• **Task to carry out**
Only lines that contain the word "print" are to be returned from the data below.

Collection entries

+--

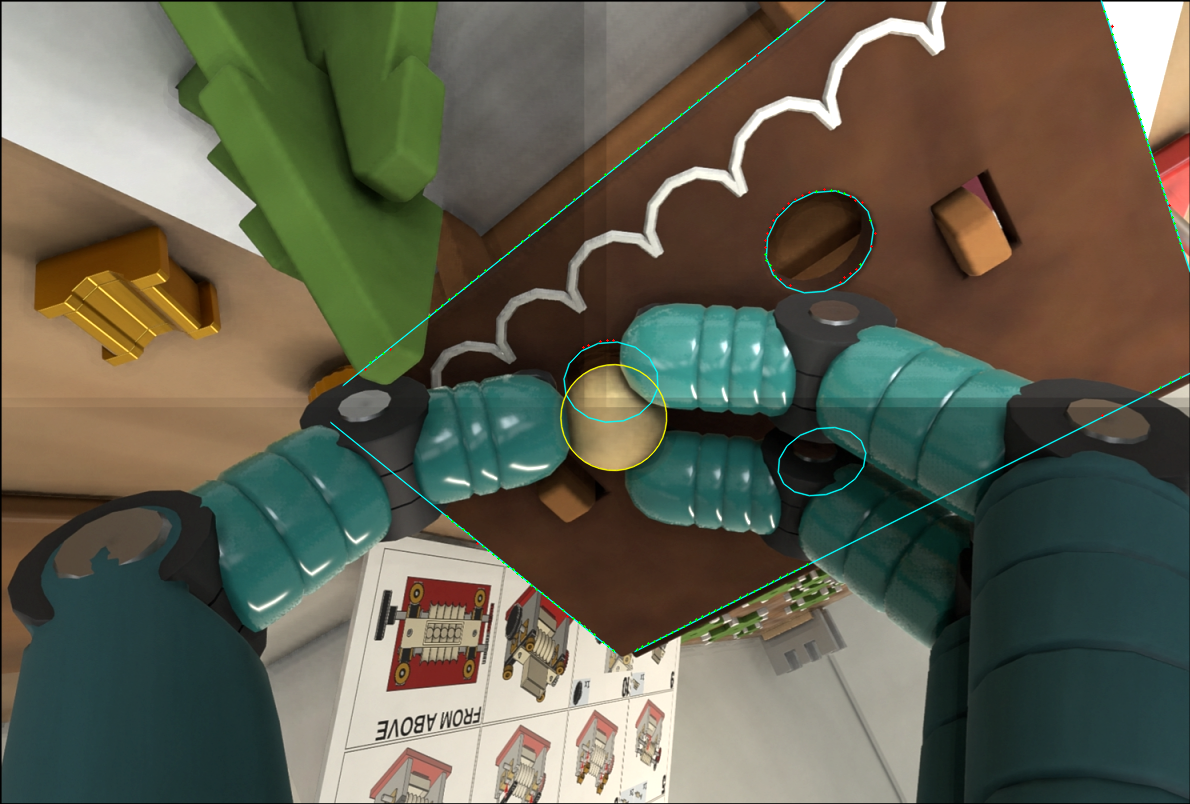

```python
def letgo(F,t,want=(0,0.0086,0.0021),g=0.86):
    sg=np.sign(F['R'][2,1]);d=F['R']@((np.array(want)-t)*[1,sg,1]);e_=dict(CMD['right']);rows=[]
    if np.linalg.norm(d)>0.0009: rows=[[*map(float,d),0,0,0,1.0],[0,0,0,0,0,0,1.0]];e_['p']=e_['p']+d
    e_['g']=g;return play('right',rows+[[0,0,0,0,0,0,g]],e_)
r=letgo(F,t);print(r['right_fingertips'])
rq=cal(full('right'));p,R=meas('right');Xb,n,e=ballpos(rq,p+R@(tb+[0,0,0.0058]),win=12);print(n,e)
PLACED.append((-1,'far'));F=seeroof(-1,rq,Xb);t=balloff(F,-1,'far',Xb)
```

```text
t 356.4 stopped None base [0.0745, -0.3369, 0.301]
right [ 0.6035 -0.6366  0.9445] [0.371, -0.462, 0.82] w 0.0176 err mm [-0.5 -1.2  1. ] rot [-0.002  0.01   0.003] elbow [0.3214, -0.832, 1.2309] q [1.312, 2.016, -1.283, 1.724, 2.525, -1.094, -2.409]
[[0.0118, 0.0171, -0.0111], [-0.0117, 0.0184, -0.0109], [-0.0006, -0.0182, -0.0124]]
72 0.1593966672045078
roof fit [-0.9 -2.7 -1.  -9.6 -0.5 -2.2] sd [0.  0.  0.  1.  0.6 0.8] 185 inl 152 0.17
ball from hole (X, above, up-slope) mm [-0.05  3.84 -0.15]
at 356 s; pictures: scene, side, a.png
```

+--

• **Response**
r=letgo(F,t);print(r['right_fingertips'])
rq=cal(full('right'));p,R=meas('right');Xb,n,e=ballpos(rq,p+R@(tb+[0,0,0.0058]),win=12);print(n,e)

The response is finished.